Antidepressant Duloxetine Recalled Over Toxic Chemical

Thousands of Bottles Impacted

The U.S. Food and Drug Administration (FDA) has recalled thousands of bottles of the antidepressant duloxetine over the presence of a toxic chemical. According to an October 10 notice from the agency, the recall involves 7,107 bottles of duloxetine, which is sold under the brand name Cymbalta.

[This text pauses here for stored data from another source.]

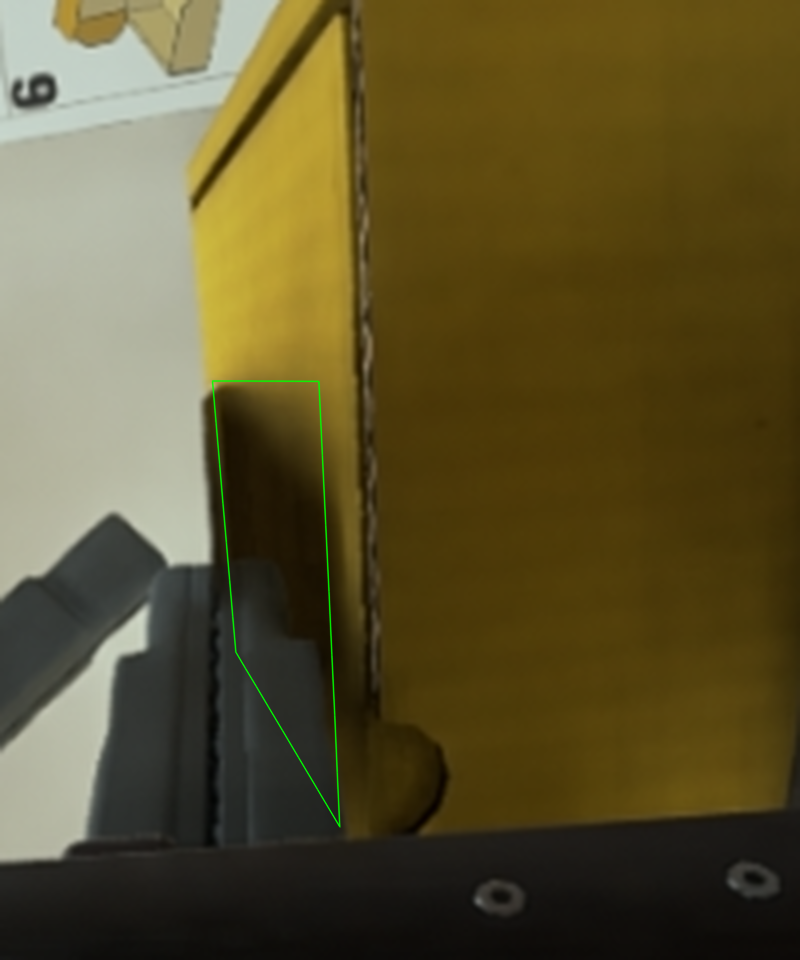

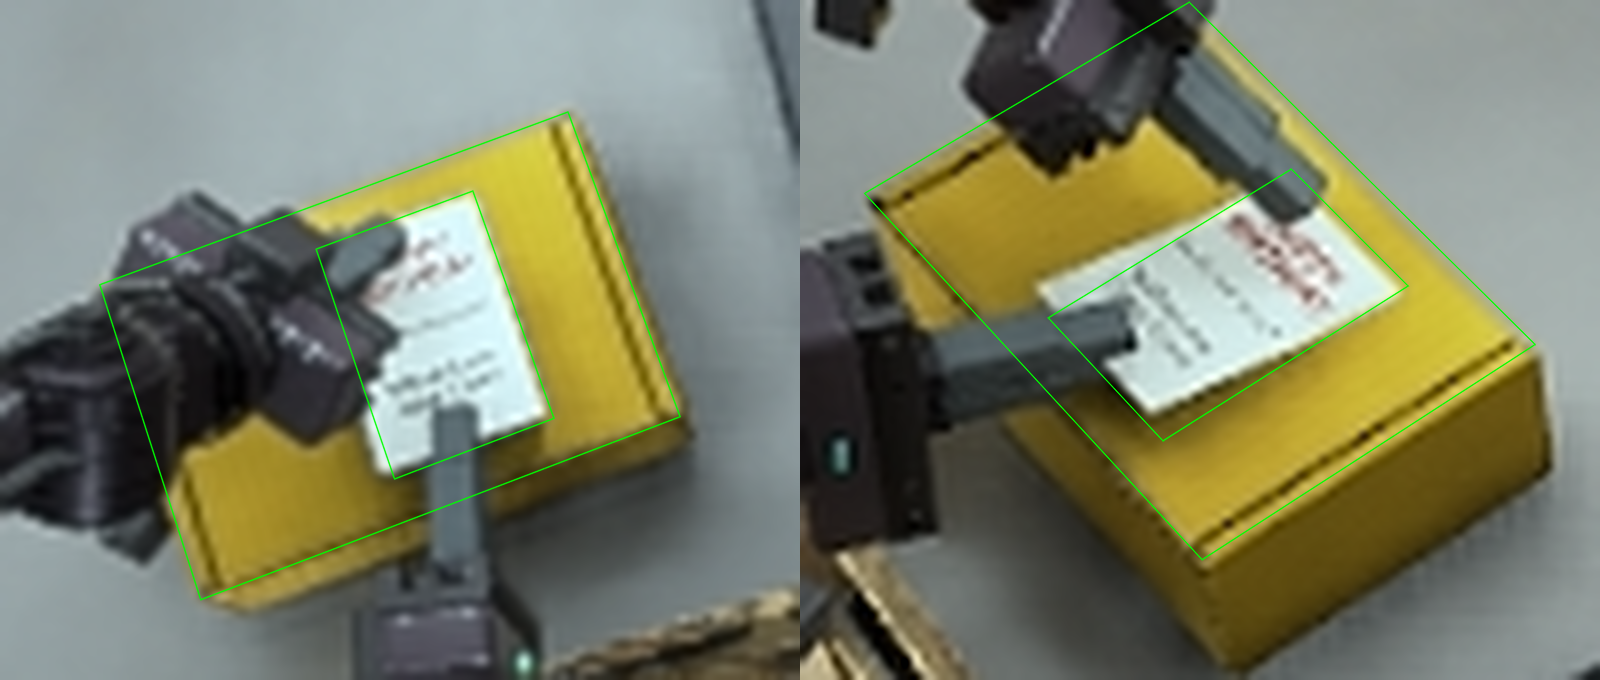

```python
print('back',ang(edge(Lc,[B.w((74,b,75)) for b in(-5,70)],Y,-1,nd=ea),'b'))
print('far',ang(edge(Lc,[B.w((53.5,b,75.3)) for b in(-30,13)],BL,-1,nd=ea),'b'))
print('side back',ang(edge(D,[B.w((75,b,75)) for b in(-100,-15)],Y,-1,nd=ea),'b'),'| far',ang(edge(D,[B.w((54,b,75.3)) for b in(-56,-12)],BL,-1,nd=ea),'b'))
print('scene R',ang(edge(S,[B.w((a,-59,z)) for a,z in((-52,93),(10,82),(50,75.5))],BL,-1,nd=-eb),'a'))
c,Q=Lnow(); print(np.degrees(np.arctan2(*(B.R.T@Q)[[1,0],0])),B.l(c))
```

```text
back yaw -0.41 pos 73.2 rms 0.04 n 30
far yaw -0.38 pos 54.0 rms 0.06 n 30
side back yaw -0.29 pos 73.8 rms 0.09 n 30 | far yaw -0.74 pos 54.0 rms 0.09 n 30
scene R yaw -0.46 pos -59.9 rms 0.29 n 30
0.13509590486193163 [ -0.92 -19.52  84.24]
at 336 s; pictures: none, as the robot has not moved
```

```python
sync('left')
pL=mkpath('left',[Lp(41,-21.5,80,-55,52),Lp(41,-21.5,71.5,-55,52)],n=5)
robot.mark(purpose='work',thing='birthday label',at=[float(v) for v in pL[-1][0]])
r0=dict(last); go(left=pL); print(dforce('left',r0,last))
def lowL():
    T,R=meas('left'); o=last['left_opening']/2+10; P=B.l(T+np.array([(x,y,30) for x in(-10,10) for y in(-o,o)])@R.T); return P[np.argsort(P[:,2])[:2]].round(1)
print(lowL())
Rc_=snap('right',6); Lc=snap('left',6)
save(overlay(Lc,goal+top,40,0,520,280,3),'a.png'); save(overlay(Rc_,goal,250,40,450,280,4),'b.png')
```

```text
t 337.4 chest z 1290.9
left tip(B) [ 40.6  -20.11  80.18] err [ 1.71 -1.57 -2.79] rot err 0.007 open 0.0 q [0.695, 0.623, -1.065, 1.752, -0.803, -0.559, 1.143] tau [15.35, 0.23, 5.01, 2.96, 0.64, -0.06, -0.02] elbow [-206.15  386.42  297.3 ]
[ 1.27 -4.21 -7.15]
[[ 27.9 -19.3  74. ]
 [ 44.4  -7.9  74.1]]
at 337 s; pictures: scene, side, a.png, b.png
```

Duloxetine: An Antidepressant Medication

Duloxetine is part of a class of drugs called selective serotonin/norepinephrine reuptake inhibitors (SNRIs). It is used to treat depression, anxiety, and other mood disorders, according to the FDA.

The Presence of N-nitroso-duloxetine

The FDA issued the recall due to the presence of N-nitroso-duloxetine above the proposed interim limit. N-nitroso-duloxetine is toxic if swallowed and suspected of causing cancer, according to the National Library of Medicine.

Recalled Product Details

The recalled capsules are 20mg in strength and sold in 500-count bottles. The lot number for the recalled products is 220128 with an expiration date of December 2024 and manufactured by Towa Pharmaceutical Europe, according to the FDA.

Recall Classification

The recall is designated as a Class II, meaning the product "may cause temporary or medically reversible adverse health consequences or where the probability of serious adverse health consequences is remote," according to the FDA.

Risks Associated with N-nitroso-duloxetine

N-nitroso-duloxetine is a chemical compound that can increase the risk of cancer if consumed at elevated concentrations, according to the FDA.

What Should You Do?

Patients who take this medication should contact their healthcare provider. The FDA did not issue specific guidance on what to do with the recalled duloxetine.

Conclusion

The recall is a serious concern, as N-nitroso-duloxetine is toxic and potentially carcinogenic. Patients who are taking duloxetine should work with their healthcare provider to determine the best course of action.

FAQs

• What is the purpose of the recall?
  The purpose of the recall is to remove from the market duloxetine products that contain the toxic chemical N-nitroso-duloxetine.
• What is N-nitroso-duloxetine?
  N-nitroso-duloxetine is a chemical compound that can increase the risk of cancer if consumed at elevated concentrations.
• What should I do if I’m taking duloxetine?
  Patients who take this medication should contact their healthcare provider to determine the best course of action.
• What is the expiration date of the recalled products?
  The expiration date of the recalled products is December 2024.
• Who is responsible for the recall?
  The Towa Pharmaceutical Europe is responsible for the manufacture of the recalled products.